Thompson: Yeah, and an even playing field. But the problem is, these guys in mobile may not have any advantage over somebody just coming out of school, or just thinking about it fresh, someone spending time with their headset.
Dhillon: Let’s think about filmmaking. When you think about the Spielbergs, the Lucases, the real visionary filmmakers of our time, and then you look at VR as an emerging medium, Spielberg has gone public several times saying it’s a confusing and scary medium. He’s an advisor to a couple of VR companies that he’s helping promote content through. What’s to say that young kids out of USC’s cinematic and writing programs are not going to be the ones to create that amazing first-time “my God you have to see it” experience?
Right now, the dollars to fund that kind of content are coming from brands, for the most part, experiential marketing dollars. If there’s a movie there will be some P&A advertising budget that will be used to finance a VR experience. The new talent that’s unencumbered by existing prior platform biases and norms and stereotypes, I’m really excited to see what they’ll be doing. The new crop of creators to build on what Rick was saying.
The same goes for games as much as anything else. But experience when it comes to building games is different from experience for doing a five-minute short for 360 video.
GamesBeat: I remembered something Oculus’ Jason Rubin said, that you have to fail a few times at a VR project before you might figure out what the real thing you need to build is.
Thompson: That’s a great thing to tell investors! [laughter]

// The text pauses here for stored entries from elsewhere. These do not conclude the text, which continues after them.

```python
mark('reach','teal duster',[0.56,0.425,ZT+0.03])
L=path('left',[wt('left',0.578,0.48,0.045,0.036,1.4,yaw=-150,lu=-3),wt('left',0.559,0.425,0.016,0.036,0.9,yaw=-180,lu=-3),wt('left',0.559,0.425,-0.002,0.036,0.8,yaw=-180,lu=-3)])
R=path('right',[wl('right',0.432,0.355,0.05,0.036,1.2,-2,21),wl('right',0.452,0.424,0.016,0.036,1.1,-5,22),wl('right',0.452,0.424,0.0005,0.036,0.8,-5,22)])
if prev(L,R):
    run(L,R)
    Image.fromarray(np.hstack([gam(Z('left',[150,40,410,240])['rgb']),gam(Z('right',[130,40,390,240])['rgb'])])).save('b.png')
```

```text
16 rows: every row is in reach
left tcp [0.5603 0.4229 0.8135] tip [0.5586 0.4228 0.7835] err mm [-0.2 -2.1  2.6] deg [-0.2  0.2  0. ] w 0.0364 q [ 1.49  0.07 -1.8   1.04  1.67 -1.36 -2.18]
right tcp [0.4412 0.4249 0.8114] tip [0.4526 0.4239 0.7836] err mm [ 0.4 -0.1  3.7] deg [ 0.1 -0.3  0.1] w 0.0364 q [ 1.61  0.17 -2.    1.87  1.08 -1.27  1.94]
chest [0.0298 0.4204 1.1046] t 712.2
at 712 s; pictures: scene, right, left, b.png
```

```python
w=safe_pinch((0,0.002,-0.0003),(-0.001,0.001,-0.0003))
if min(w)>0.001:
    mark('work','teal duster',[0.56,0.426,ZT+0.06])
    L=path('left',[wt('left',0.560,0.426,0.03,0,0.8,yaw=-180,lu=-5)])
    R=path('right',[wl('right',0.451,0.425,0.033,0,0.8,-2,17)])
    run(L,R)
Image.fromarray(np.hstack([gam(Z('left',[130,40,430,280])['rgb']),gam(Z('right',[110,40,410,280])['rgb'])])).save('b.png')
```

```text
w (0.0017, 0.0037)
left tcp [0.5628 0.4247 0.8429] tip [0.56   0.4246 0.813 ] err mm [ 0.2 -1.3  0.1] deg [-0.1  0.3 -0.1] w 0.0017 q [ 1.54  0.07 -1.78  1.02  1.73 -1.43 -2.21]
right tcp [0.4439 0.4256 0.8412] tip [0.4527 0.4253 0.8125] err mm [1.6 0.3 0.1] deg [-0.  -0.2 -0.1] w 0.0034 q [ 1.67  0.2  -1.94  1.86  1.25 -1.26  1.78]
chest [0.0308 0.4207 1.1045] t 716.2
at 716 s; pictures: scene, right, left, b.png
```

GamesBeat: Some of the interesting part was — I’ve seen some of the learnings side by side. One game used analog sticks to maneuver around in zero gravity. It was good, but it made me seasick.
Dhillon: I got sick on that one too.
GamesBeat: I thought about why I got sick. At Oculus Connect, Ready at Dawn had a game called Lone Echo. You’re using Touch and pulling yourself forward on things you can grab in space. You propel yourself, instead of just spinning all over. I didn’t get sick at all. It was a great experience. You could play Ender’s Game zero-gravity training. And it was exactly the same kind of game, just with a slightly different way to control things. I thought that was an interesting thing relating back to what Jason said. You can learn how to make something good here. It won’t be the same rules you had to follow the last time, but you can find them.
Dhillon: When you think of what input is, and the immersion that VR can create — when it comes to pupil tracking, bringing your hands into something, haptics, the sense of touch for example, it all adds — I think my first go-to genre is always horror games. I loved growing up playing Resident Evil and Silent Hill. I love horror movies.
Imagine you’re in a haunted house in a first-person kind of experience, like that game F.E.A.R. I remember playing that in college with the lights completely off, with the subwoofer turned up. You’d hear the pitter-patter in the surround sound of that The Ring-type girl all contorted running around behind you. She’s not there when you turn around. Then she’s there right in front of you, and it’s terrifying.
Imagine this in VR now, when she knows where you’re looking through pupil tracking. She’ll react different when she knows — you can’t ignore her. If you’re looking at her she knows it and she’ll react differently. Imagine a sense of haptics, so that you’re feeling minute differences of pressure in your hand, for example. You’re holding something, getting ready to cast a spell, whatever. You can feel hot and cold. We’re seeing startups dabble in this sort of stuff. You can imagine, in a full-on haptic experience — it’s not out of the realm of possibility that this could happen in the next five to ten year kind of horizon.
In the near term you’ll have hacked-together solutions that will be for purists and hardcore fans that will add to the level of immersion. But it really is a new input mechanism — using your eyes to control your character, using gestures to create a spell in mid-air. This hasn’t been done before.
Thompson: This all sounds very expensive. We’re talking about $100 million for a console game now, but we’ll be talking about billion-dollar developers eventually.